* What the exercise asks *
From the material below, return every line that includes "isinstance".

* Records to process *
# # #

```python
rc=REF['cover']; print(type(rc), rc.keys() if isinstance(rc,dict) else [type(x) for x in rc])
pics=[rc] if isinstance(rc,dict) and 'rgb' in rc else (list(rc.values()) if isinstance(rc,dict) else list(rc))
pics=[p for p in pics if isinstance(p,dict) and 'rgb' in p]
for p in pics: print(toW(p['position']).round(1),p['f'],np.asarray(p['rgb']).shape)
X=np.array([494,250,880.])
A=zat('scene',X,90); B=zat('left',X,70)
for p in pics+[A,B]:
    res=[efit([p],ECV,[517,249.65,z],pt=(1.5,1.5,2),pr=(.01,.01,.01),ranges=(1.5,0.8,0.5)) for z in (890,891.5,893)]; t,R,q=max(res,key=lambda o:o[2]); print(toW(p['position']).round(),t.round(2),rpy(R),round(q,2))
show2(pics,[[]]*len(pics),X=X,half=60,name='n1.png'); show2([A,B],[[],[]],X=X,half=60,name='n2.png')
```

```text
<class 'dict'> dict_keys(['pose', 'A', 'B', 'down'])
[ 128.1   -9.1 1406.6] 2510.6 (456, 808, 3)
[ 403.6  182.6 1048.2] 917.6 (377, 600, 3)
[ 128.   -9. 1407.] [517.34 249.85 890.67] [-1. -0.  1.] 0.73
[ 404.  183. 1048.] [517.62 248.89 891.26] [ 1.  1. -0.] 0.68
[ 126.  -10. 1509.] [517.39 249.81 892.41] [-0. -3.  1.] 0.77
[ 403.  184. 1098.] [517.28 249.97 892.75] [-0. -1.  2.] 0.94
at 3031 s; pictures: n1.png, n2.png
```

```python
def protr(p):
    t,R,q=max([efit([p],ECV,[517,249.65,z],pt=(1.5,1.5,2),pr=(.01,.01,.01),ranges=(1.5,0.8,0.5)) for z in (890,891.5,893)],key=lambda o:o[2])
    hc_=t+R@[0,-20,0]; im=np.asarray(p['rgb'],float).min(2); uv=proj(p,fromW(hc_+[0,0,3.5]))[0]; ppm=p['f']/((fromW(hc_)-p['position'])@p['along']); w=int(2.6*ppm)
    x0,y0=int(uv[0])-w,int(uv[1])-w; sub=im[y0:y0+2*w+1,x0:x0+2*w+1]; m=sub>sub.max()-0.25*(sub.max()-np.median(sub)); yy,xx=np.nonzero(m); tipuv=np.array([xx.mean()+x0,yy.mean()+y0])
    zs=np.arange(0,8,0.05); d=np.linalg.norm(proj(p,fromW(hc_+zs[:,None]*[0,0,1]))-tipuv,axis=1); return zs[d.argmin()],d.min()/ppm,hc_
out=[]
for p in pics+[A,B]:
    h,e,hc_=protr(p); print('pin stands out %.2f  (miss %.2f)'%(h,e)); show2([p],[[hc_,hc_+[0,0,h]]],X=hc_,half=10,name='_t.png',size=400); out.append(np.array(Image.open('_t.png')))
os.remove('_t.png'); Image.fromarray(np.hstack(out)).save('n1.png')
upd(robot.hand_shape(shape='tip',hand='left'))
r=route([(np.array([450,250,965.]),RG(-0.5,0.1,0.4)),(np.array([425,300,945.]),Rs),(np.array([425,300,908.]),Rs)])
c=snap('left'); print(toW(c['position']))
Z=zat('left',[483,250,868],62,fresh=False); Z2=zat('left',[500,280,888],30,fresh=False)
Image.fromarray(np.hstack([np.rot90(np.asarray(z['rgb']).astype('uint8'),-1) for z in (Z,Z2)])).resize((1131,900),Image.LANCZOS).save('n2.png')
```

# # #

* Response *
rc=REF['cover']; print(type(rc), rc.keys() if isinstance(rc,dict) else [type(x) for x in rc])
pics=[rc] if isinstance(rc,dict) and 'rgb' in rc else (list(rc.values()) if isinstance(rc,dict) else list(rc))
pics=[p for p in pics if isinstance(p,dict) and 'rgb' in p]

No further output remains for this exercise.